Manobra pode dar R$ 16 bi para Bolsonaro gastar
Foto: Caio Coronel/Valor
A instalação de um estado de emergência até dezembro pela proposta de emenda constitucional (PEC) das bondades pode liberar o governo federal a pagar emendas parlamentares durante a campanha e desequilibrar as eleições a favor de seus aliados no Congresso, afirmou ao Valor o secretário-geral da ONG Contas Abertas, Gil Castello Branco.
“Essa PEC tira todas as amarras fiscais ligadas a União, ignora a Lei Eleitoral e a Lei de Responsabilidade Fiscal, o que fortalece essa ideia de que você pode fazer de tudo”, afirmou. Com isso, o governo poderia fortalecer seus aliados com a liberação de quase R$ 16 bilhões do “orçamento secreto”, dos quais R$ 8,9 bilhões ainda nem estão empenhados.
A Lei Eleitoral determina que as transferências voluntárias (como as emendas parlamentares ao Orçamento) para Estados e municípios serão proibidas nos três meses antes da eleição, ressalvados os recursos para cumprir cronograma já existente de obras e serviços ou “os destinados a atender situações de emergência e de calamidade pública”.

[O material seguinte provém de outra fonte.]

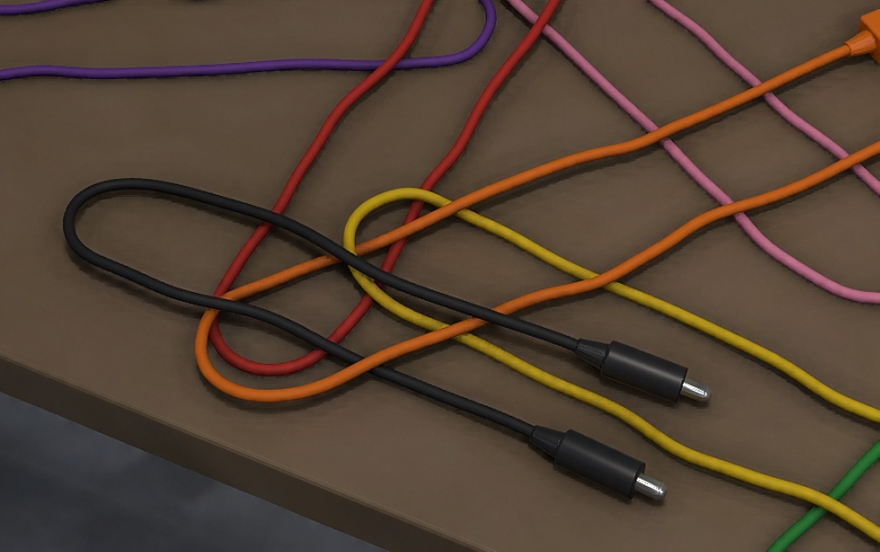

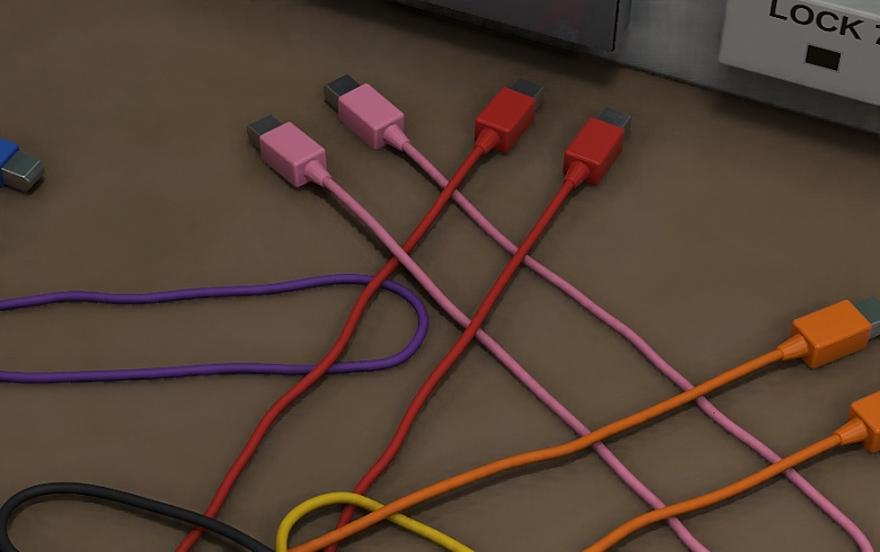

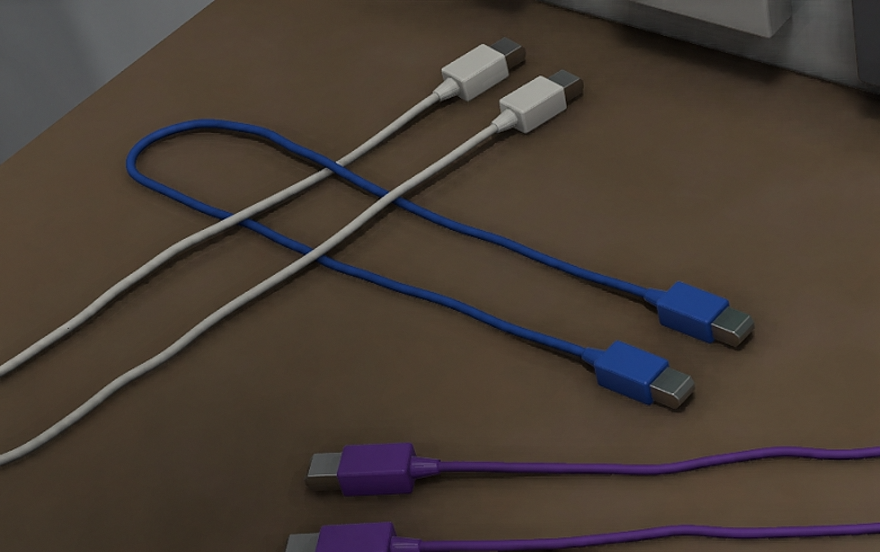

Sob pretexto de criar novos benefícios apesar da vedação da lei eleitoral, a PEC das bondades determina que “fica reconhecido, no ano de 2022, o estado de emergência decorrente da elevação extraordinária e imprevisível dos preços do petróleo, combustíveis e dos impactos sociais deles decorrentes”. O texto já foi aprovado pelo Senado e está em votação acelerada na Câmara.
Secretário-geral da Academia Brasileira de Direito Eleitoral e Político (Abradep), Volgane Carvalho afirmou acreditar que não há como utilizar esse instrumento da PEC para liberar o pagamento das emendas parlamentares, exceto aquelas ligadas diretamente aos motivos da emergência (o preço dos combustíveis). “A primeira coisa a anotar é que não existe um estado de emergência. Foi criado artificialmente e é uma questão super problemática”, disse. Para ele, o estado de emergência previsto na lei eleitoral seria para situações críticas, como o toque de recolher decretado pelo Primeiro Comando da Capital (PCC) em São Paulo em 2006, quando não se conseguia cumprir a lei.
Já Castello Branco argumenta que, durante a pandemia, o estado de calamidade pública foi utilizado para ampliar gastos em áreas não relacionadas com o combate à covid-19, como em esportes, turismo e nas Forças Armadas, e que a fiscalização sobre essas despesas é complicada e demorada. “Numa ótica política em que o governo está fazendo de tudo para se reeleger, não sei se isso será analisado com tanto rigor assim [na hora de liberar o pagamento das verbas]”, disse.
O secretário-geral da ONG Contas Abertas afirma ainda que a criação do “orçamento secreto”, ou emendas de relator, mudou o jogo durante a eleição. Essas emendas, no valor total de R$ 16,5 bilhões, são controladas pelo Congresso, que determina a ordem de pagamento e prioridade, sem que o Executivo possa remanejar essas verbas. Quem recebe são os aliados políticos do Executivo e dos presidentes da Câmara, Arthur Lira (PP-AL), e do Senado, Rodrigo Pacheco (PSD-MG).
A Advocacia-Geral da União (AGU) baixou cartilha para dizer aos ministérios que de 4 de agosto a 3 de outubro o pagamento de transferências voluntárias está proibido, mas que o empenho de recursos (reserva do dinheiro) será permitido. Com isso, os parlamentares poderão destinar recursos para suas bases eleitorais em meio a campanha. Para Castello Branco, isso desbalanceará as eleições. “É aquela analogia da compra de voto. O candidato dava um pé do sapato e, se ganhasse a eleição, dava o segundo pé. Antes da eleição, mostra o empenho. E se ganhar a eleição, manda a ordem bancária”, disse.
Para Volgane Carvalho, “isso é do jogo” eleitoral. “Não há essa vedação aos empenhos na lei, inclusive porque podem ser cancelados depois. Mas, nesse caso, pode ser analisado em outra seara do direito eleitoral, como abuso de poder político, dependendo de como for utilizado pelo parlamentar e pelo governo.”